Japan Insurers Keep Betting on Private Loans
JapanThu Mar 12 2026
Big life insurance firms in Japan are still planning to boost their private loan holdings next year, even though worries about the sector’s health are rising. A recent survey shows that Nippon Life, Meiji Yasuda and Dai‑ichi Life have decided to stick with their current investment strategies. Sumitomo Life said it hasn’t changed its view on private credit but did not elaborate on how it will act.
These companies are hoping that private lending can offer higher returns than traditional bonds. They believe the market still has room for growth, despite signals that some loans might be riskier than before. The insurers want to diversify their portfolios and keep pace with other global investors who are also eyeing private debt.
Critics point out that increasing exposure to risky loans could hurt the insurers if defaults rise.

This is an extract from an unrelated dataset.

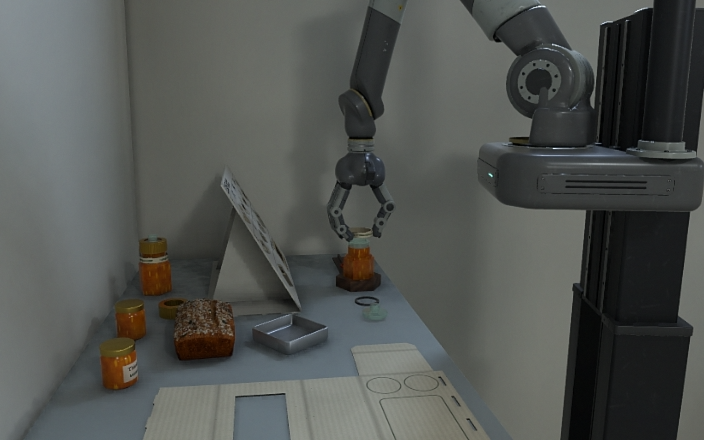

They argue that regulators should monitor these moves more closely, and that firms need stronger safeguards. The insurers claim they have risk management systems in place, but the details are not public.
The broader picture shows that Japan’s financial sector is still cautious about growth. While private debt can be profitable, it also brings uncertainty, especially when borrowers face economic pressures. The insurers’ decisions reflect a balance between chasing returns and managing risk.
Overall, the trend suggests that Japanese life insurers are not backing down from private credit even as warning signs appear. Their choices will be watched by regulators, investors and policyholders alike.